Kepala Lapas Tabanan, Prawira Hadiwidjojo, berharap peringatan hari suci Siwaratri dapat memperkuat spiritualitas Warga Binaan. “Kami berharap Siwaratri menjadi momentum untuk menguatkan iman dan ketakwaan Warga Binaan, khususnya yang beragama Hindu sebagai bekal pembentukan karakter yang lebih positif sesuai dengan makna hari suci Siwaratri itu sendiri,” ungkapnya.
Sementara itu Wayan Balik Tama Utama menyampaikan bahwa Siwaratri merupakan waktu yang tepat untuk melakukan refleksi diri. “Hari suci Siwaratri merupakan momen yang tepat untuk perenungan atas kesalahan-kesalahan yang pernah kita perbua sehingga ke depan tidak kembali diulangi dan kita dapat menjadi pribadi yang lebih baik,” ujarnya.
Salah satu Warga Binaan, Made, juga mengungkapkan harapannya, “Saya berharap dapat melakukan perenungan dengan sungguh-sungguh, merenungi kesalahan di masa lalu, dan ke depan bisa menjadi pribadi yang lebih baik,” ucapnya.

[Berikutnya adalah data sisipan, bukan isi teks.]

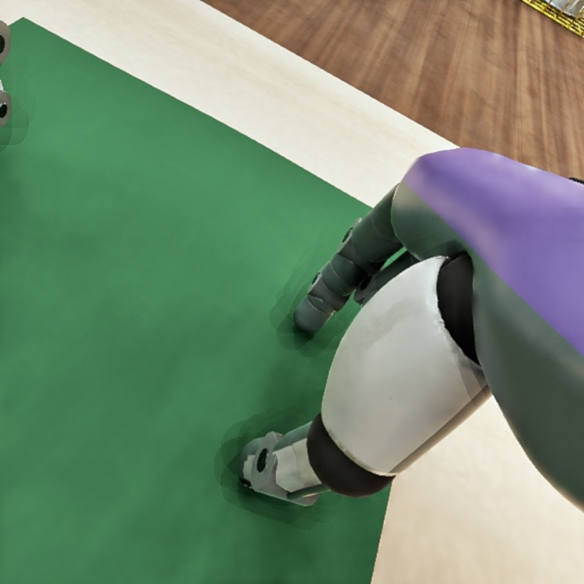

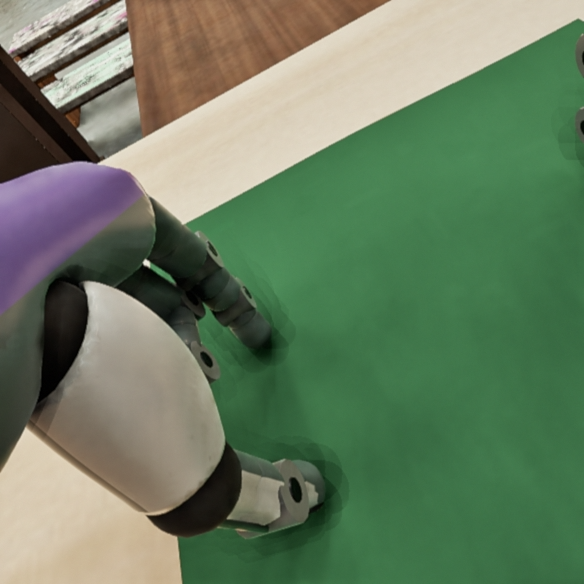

Dalam pelaksanaannya, Warga Binaan menjalani brata atau semedi sebagai simbol pengendalian diri dan perenungan atas perbuatan yang tidak baik, baik yang disengaja maupun tidak disengaja. Hari suci Siwaratri juga dimaknai sebagai proses pencerahan batin, yakni upaya mengisi kegelapan pikiran dengan cahaya pengetahuan, kesadaran, dan kesucian hati.